When I was a CIO in midsize enterprises before I joined
Gartner a little more than a year ago, I had to deal with a highly customized
ERP system. Users insisted on customizations that basically only prevented them
from doing one more click. The vendor (I don’t tell you who it was, because the
pattern is / was the same over the entire industry) was more than happy to provide
any customization our users thought of. And don’t get me wrong: this was hard
coded. DLLs (if you remember those) were altered (re-compiled) and after almost
a decade we accumulated close to 150 big and small customizations.
But why would that hurt us? Well, we basically weren’t able
to update our ERP system to the latest version without immense investment. It
was a Catch-22. The new version could eliminate the customization but due to
the customization we could not upgrade to the latest version.

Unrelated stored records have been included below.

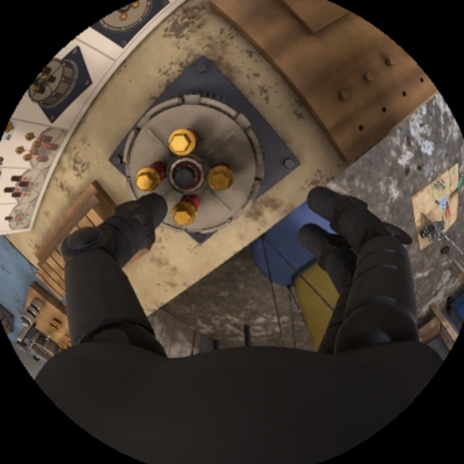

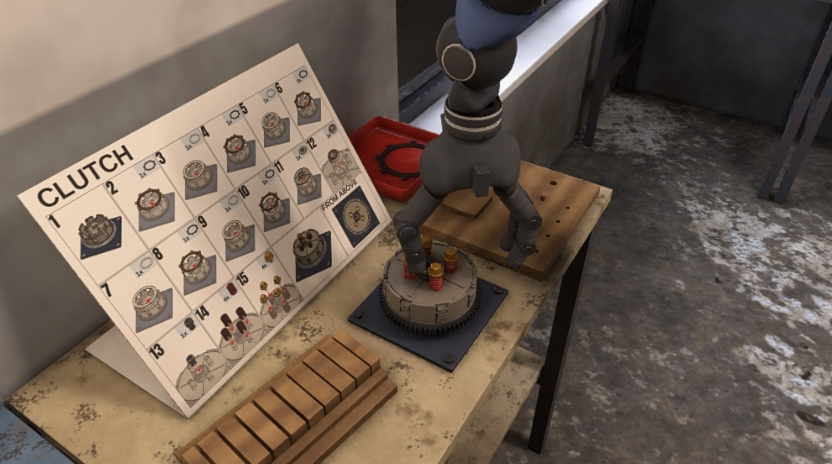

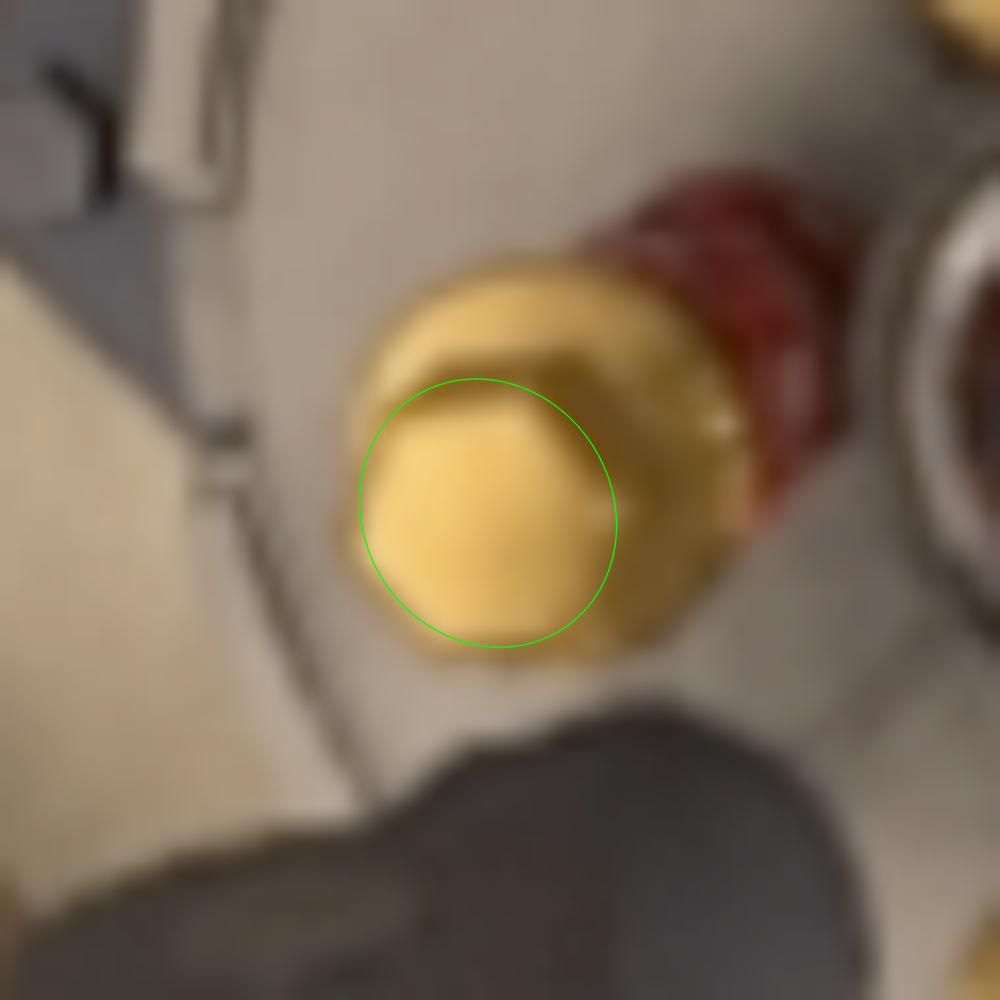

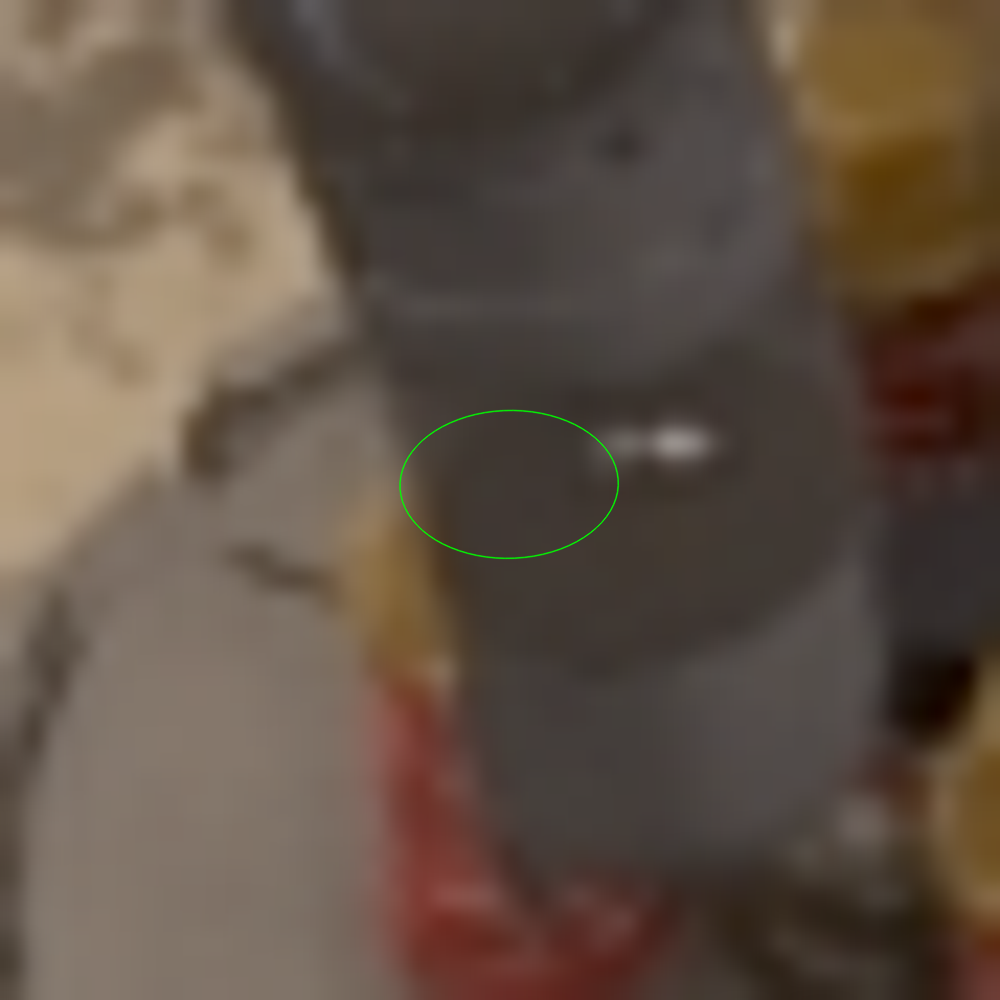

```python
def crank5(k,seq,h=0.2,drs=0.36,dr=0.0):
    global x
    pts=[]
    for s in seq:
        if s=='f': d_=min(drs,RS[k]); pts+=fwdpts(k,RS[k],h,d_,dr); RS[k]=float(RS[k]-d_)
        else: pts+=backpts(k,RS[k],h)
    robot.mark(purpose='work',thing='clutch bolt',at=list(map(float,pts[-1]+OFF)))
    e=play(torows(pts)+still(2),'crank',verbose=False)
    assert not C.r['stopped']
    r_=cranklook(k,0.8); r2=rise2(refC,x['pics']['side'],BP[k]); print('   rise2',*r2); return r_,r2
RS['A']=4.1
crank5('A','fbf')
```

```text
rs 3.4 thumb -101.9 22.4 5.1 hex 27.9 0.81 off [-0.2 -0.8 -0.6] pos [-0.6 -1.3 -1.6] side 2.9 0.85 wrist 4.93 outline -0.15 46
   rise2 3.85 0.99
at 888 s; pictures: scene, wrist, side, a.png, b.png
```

In my conversations as a Gartner analyst with CIOs in
midsize organizations, often with IT teams of less than 20 people, all
versatilists, I learned that this is still the case in many organizations.
However, with the need for business model changes, implementing and integrating
latest technology can fail if the ERP system has been customized to an extent
where it cannot move anymore.
So, what did I do to move away from this massive
customization? As you may guess, talking to users and super users and convince
them of the benefits of reducing customization resulted in two reactions: when
they were not affected they were fine with that. But if they were affected they
would heavily oppose the plan. “I cannot work without this customization and IT
will be responsible if we lose orders [don’t get our work done | upset the
customer you get the picture] as a result!” It was even difficult to explain
the overall result for the entire organization. Silo-thinking is distinct in
family owned businesses in manufacturing.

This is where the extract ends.